All work involves a process. That includes sales work. Yet most sales training programs proceed as if improving sales results were a project, not a process. When they do this, they are dead wrong.
Sales training without a process is a problem, not a solution.
Leading-edge thinking about quality improvement in any field of work focuses on process improvement. ISO 9000, Six Sigma and other change-management programs zero in on process improvement in order to achieve lasting advances in quality.
What is the difference between a process and a project? Process management involves planning, monitoring, and improving permanent repetitive actions. By contrast, project management is a temporary endeavor undertaken to produce a particular result.

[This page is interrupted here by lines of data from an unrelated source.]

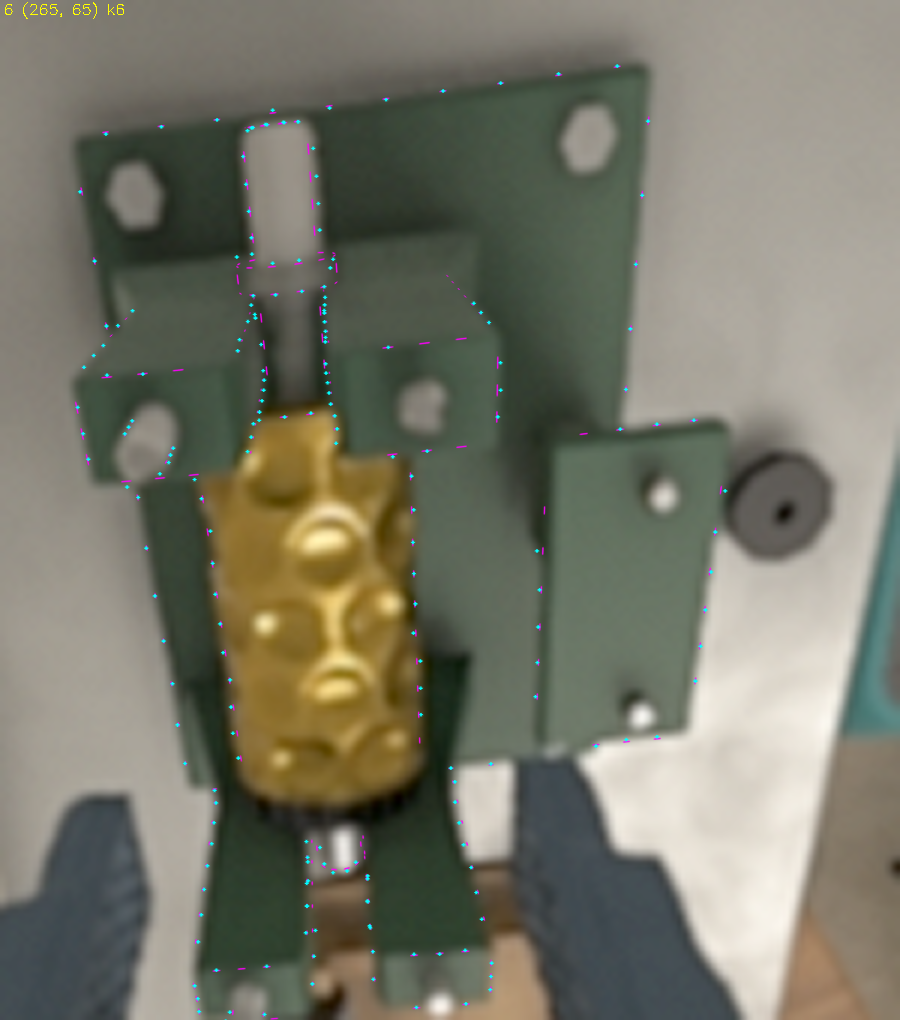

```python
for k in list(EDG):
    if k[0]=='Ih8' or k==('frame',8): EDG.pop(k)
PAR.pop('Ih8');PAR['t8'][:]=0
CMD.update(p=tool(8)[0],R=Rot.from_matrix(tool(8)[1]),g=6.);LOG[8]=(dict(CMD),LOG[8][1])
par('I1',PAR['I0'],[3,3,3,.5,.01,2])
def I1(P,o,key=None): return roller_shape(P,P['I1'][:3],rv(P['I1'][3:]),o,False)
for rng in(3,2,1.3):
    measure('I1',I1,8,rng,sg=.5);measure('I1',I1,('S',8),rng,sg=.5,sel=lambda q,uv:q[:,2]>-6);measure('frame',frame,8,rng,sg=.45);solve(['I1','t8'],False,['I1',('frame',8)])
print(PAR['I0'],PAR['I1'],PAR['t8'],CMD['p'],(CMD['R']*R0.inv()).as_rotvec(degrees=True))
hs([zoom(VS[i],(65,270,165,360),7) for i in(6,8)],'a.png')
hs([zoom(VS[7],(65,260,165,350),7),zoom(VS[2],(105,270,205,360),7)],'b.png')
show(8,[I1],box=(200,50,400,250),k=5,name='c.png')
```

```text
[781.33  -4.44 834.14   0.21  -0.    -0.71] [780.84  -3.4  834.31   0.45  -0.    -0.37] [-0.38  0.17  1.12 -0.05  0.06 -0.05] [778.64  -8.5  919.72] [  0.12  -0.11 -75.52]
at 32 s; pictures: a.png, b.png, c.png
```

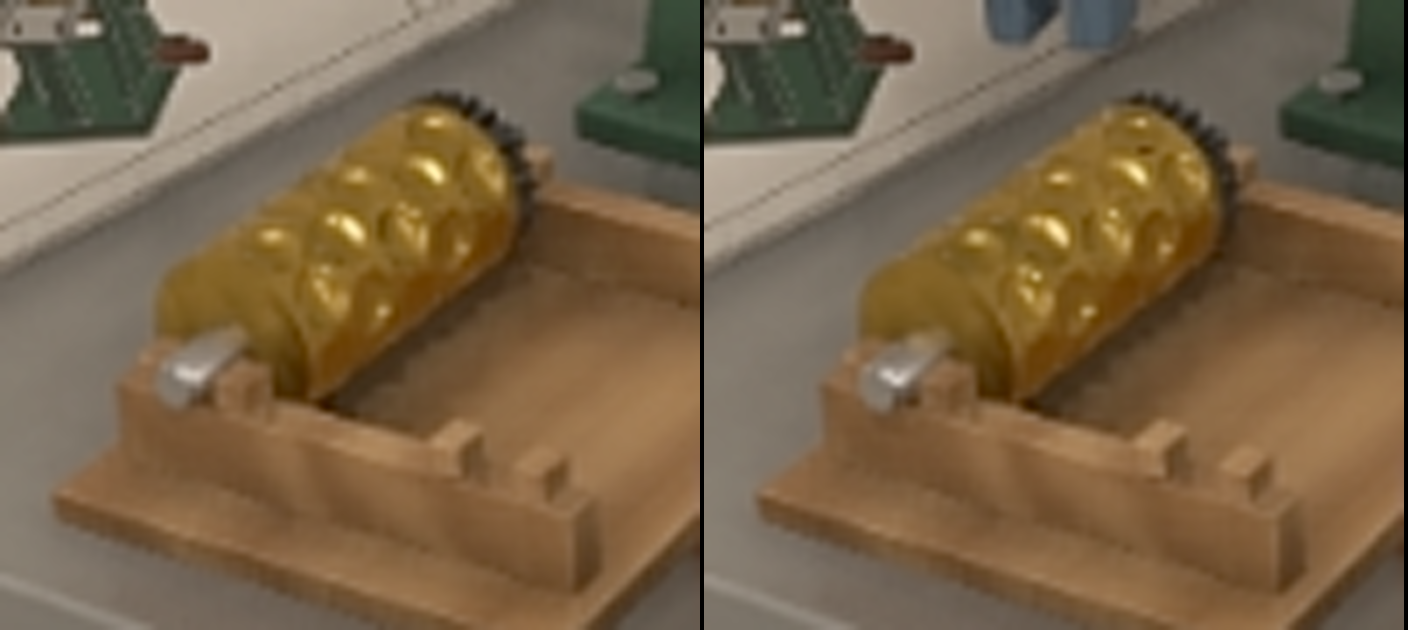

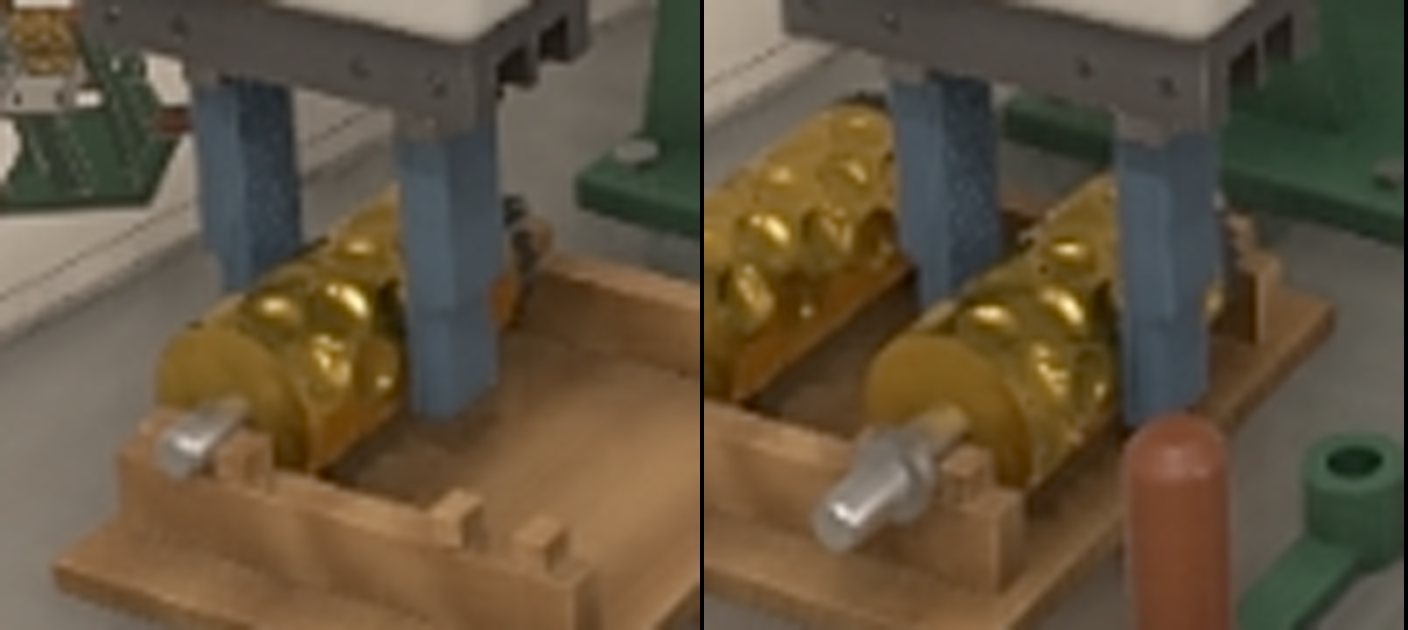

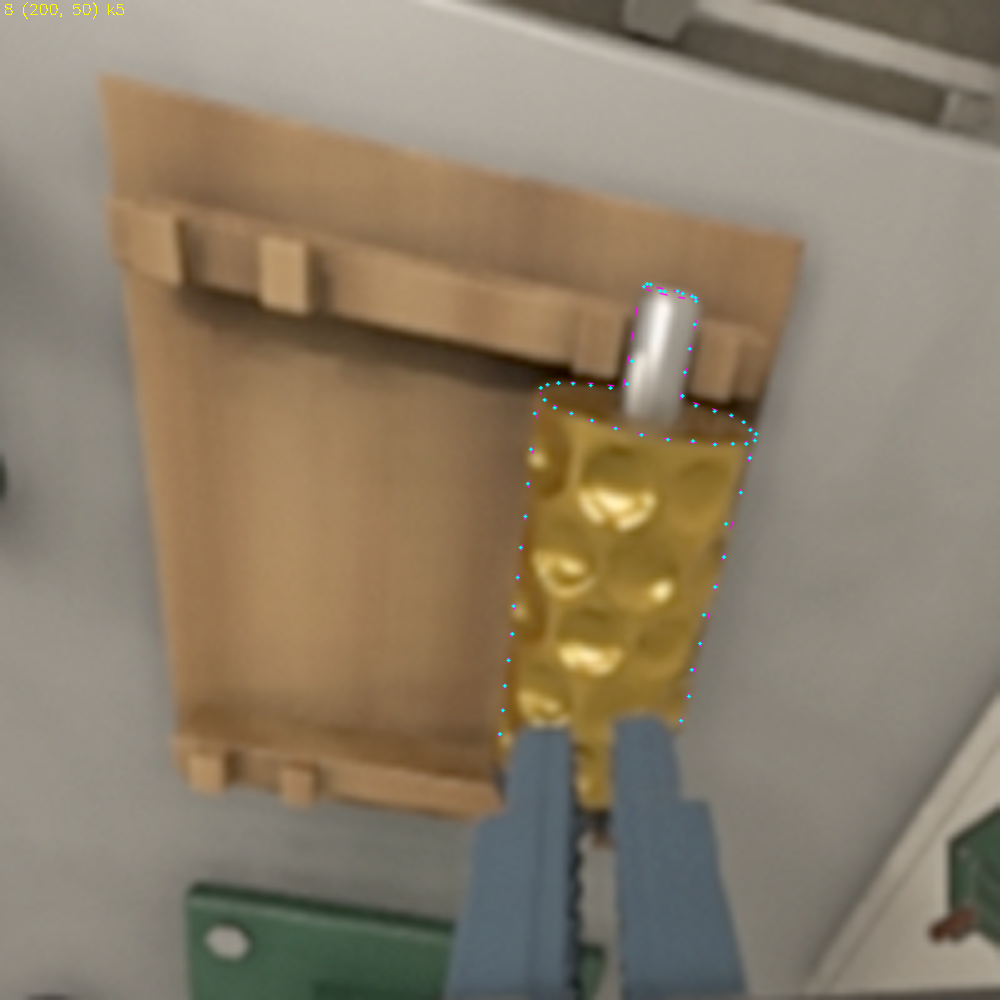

For example, suppose you define the problem like this: Your sales team lacks the ability to negotiate price. This is, indeed, an issue for many sales organizations, and if it’s the only thing your team needs, then a sales-training module on price negotiation might be the answer.
But let’s just suppose that price negotiation is a symptom of a larger problem. Actually, I’d say there’s something like a 100-percent chance of that because trouble with price negotiation is always a symptom. Selling your price has to do with how well you, the salesperson, have sold yourself, sold the value your company brings to the table, and positioned your product as a unique solution to the customer’s needs…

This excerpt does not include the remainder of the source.